A belief in the transformative power of education inspires KPMG in the US’s Milford McGuirt's volunteer efforts.
As the first in his family to finish college, Milford McGuirt has some vivid memories of the importance placed on study by his parents.
“Like many youngsters, my brother and I both loved sports. But my dad insisted that if we wanted to play, we first had to get good grades in class. As I look back on my career, those principles are a strong reminder of how education can change your life for the better.”
Fast forward several years and Milford, Managing Partner in KPMG in the US’s Atlanta office, continues to espouse his father's philosophy. He's heavily involved as Board Chairman of the Georgia Partnership for Excellence in Education, a nonprofit organization dedicated to improving educational opportunities across the state.
Strictly non-political, the Georgia Partnership attempts to shape policy and reform education, carrying out research and interacting closely with the state's policy and decision makers. It has brought Milford into contact with a wide range of people.
“What's unique about the board is its amazing mix of leaders from business, education, community and government. We all share a common sense of purpose and are united in our desire to bring about change. It's really exciting to think we've played a part in moving Georgia from being one of the lowest performing states to one that is now ranked closer to the national average. Our next goal is to raise student performance to the upper quartiles.”
Not surprisingly, given his KPMG role as an audit partner, Milford was quickly assigned to work on the finance and audit committees.
“I've helped the US firm with classical accounting tasks like analyzing operational results, forecasting, budget planning and resource allocation. My experience working with clients across many different industries means I can also strategically assess stakeholder impacts and return on investment.”
This isn't Milford's only extra-curricular activity. He devotes time to other nonprofits, with positions on the executive committee of the Metro Atlanta Chamber of Commerce, the audit committee of Atlanta's Woodruff Arts Center, and United Way of Greater Atlanta, where he is chair of the finance committee. The latter is a hugely influential organization tackling complex community issues impacting the well-being of children, families and individuals.
Continuing his commitment to education, Milford serves as a director on the PhD Project, a charity committed to helping minority students attain doctorates. He's also recently completed his term on the board of the KPMG Foundation.
His impressive efforts have not gone unrecognized, with the Atlanta Business Chronicle naming him one of Atlanta's Most Admired CEOs of 2017.
“I believe business is about more than just profits and place a high priority on values and culture. As a partner and a family man, I think it's vital to be an active member of my community. Atlanta has given so much to me and I feel it's only right to try, in a small way, to give something back.”

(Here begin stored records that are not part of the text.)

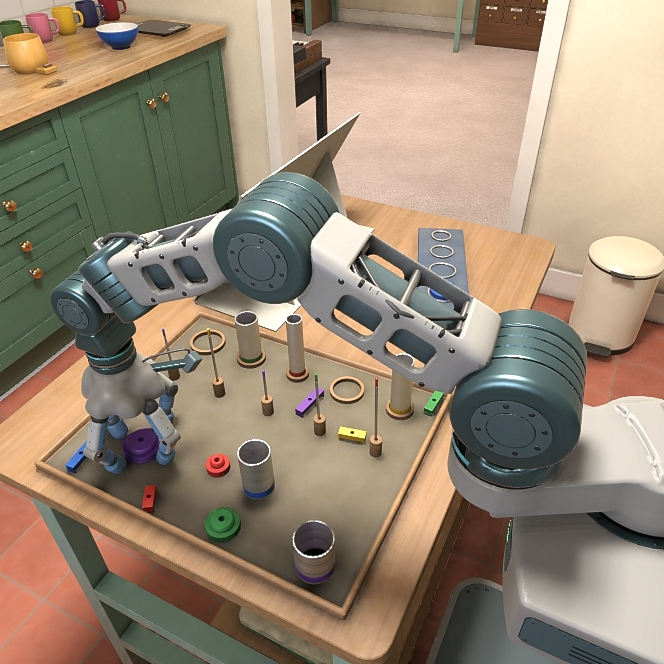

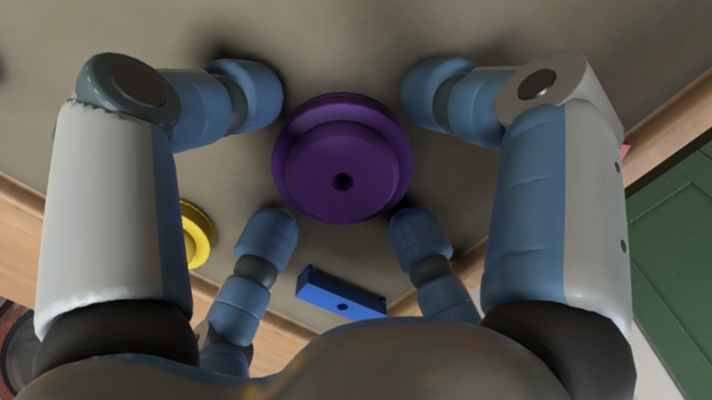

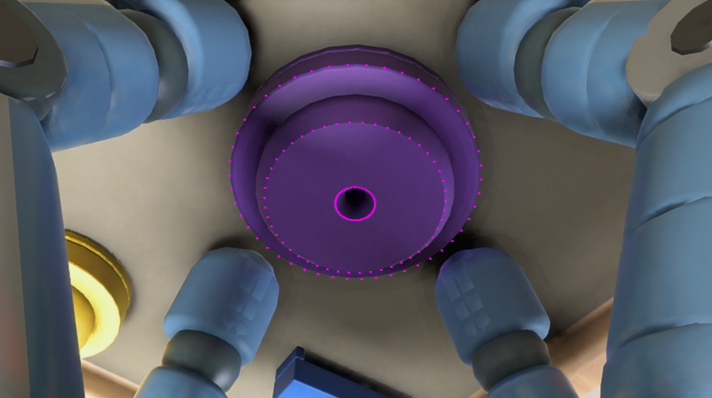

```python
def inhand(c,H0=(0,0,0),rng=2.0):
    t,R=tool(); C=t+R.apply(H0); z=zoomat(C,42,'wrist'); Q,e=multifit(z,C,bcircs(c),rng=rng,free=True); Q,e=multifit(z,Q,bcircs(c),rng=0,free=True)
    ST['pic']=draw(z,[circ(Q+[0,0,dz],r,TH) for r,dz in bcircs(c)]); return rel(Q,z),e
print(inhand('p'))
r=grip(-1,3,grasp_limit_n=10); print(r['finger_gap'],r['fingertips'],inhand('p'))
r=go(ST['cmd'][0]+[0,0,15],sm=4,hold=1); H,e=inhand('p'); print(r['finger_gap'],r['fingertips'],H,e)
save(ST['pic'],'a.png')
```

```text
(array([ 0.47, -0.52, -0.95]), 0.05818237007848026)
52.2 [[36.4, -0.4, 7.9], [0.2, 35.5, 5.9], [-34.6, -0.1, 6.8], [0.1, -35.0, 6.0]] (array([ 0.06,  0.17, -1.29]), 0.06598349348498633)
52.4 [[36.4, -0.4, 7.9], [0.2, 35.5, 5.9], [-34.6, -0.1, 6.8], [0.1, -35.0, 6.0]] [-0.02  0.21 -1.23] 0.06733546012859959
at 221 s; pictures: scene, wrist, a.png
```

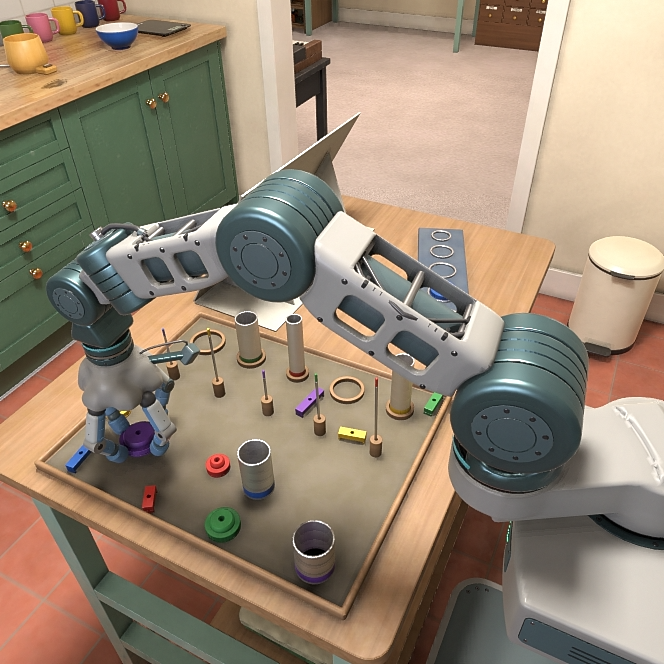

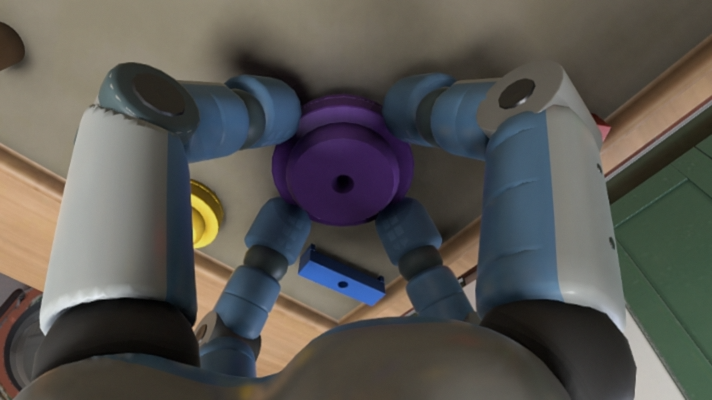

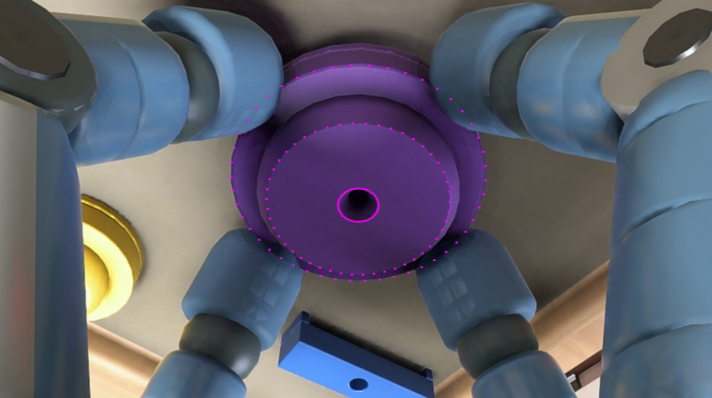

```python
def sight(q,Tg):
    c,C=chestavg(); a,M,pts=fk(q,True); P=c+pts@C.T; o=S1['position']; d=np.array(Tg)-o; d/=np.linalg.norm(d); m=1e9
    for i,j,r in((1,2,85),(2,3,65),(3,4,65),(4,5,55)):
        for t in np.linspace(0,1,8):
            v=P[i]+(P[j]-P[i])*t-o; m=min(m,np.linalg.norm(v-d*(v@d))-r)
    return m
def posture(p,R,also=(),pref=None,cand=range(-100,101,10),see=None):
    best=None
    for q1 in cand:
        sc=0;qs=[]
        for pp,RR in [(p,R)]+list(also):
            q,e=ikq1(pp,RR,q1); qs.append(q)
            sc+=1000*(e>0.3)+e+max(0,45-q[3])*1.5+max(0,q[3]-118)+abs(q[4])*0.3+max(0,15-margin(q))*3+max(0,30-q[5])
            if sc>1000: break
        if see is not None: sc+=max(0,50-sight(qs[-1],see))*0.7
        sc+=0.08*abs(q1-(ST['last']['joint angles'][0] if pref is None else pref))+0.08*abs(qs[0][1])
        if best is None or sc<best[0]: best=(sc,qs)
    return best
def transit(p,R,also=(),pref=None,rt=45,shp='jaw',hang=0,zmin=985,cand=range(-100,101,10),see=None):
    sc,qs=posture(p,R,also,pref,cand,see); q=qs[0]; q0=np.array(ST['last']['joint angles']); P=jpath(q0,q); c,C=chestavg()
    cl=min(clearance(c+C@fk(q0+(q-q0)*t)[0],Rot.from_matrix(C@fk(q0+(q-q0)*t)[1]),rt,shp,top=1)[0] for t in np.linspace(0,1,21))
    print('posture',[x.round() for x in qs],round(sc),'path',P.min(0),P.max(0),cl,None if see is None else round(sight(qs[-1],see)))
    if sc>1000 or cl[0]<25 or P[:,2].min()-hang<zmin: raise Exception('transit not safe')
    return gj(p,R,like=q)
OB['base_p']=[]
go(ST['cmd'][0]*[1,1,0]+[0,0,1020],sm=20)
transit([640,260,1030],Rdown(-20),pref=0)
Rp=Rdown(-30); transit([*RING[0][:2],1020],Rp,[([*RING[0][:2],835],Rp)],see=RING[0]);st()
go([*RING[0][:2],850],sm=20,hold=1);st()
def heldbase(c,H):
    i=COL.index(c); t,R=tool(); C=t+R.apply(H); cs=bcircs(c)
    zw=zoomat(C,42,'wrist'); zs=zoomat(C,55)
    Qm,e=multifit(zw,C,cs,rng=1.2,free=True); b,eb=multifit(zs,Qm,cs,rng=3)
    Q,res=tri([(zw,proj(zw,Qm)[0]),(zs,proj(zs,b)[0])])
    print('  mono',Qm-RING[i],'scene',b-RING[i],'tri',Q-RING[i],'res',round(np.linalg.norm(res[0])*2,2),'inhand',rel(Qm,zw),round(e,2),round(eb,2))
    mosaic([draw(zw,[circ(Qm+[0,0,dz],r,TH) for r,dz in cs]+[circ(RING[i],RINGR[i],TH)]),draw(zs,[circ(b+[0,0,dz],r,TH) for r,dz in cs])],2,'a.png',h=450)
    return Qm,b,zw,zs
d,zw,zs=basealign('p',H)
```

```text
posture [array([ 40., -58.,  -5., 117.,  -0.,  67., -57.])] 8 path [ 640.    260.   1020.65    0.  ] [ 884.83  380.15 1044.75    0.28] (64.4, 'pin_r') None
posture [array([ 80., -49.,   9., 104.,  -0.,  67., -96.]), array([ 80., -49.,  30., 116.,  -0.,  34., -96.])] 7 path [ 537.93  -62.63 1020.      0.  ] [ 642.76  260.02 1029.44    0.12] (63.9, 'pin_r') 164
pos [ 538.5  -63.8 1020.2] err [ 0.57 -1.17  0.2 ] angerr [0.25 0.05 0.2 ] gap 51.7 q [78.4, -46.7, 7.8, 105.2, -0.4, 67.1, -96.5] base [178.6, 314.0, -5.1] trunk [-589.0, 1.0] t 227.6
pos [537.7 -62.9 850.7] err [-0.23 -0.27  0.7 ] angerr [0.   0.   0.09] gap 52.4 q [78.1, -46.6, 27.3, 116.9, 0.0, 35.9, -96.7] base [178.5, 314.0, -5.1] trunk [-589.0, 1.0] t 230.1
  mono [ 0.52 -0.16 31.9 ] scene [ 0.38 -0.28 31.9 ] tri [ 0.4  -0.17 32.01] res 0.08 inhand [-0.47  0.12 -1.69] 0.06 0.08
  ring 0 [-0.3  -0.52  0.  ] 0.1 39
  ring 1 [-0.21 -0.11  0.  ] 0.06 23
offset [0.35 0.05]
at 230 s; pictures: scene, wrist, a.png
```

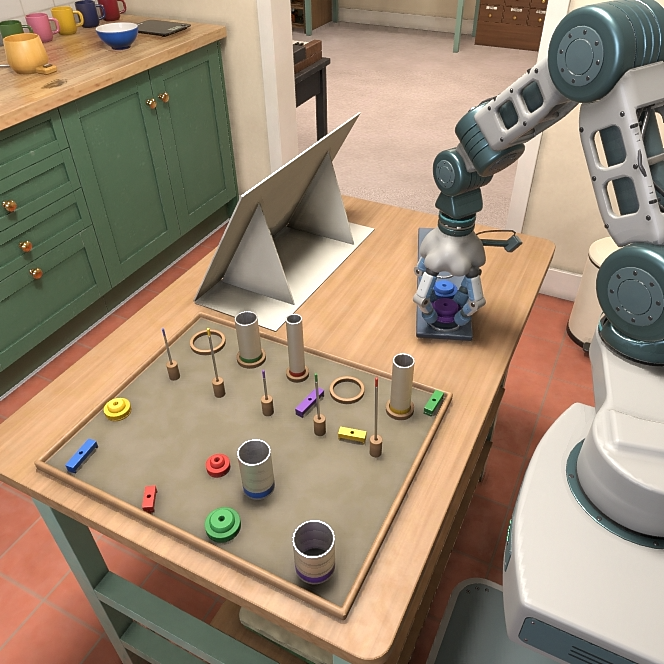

The theme of family extends into his approach to volunteering and work, as he explains, “I'm a firm believer in getting my family involved in both my work and my outside interests. When they meet my colleagues and other families, it makes them realize how connected we all are.”
Over the years, Milford has encountered many challenges in his work with nonprofits, in particular the need to recognize the boundaries between non-executive and executives responsibilities.
“You must stay in your governance lane without imposing on the role of management - even if you think you know better. Our role is to guide and steer, not to `do'. I also stress the importance of continually re-evaluating the organizational mission as community needs evolve over time.”
There's also the thorny issue of reputation in the wake of some high-profile examples of charities falling short of the high standards expected of them.
“We rely on the generosity of our donors, so transparency is a huge imperative. By acting ethically and being prudent with spending money efficiently and effectively, we can help maintain a pipeline for future funding.”
Ultimately, it all comes down to your heart. As Milford explains, “My advice to anyone considering joining a board is to find a cause that you're truly passionate about and immerse yourself in the mission. Think about what you can bring - which is probably more than you realize - and be prepared to contribute your time and talents to making a difference in your community.”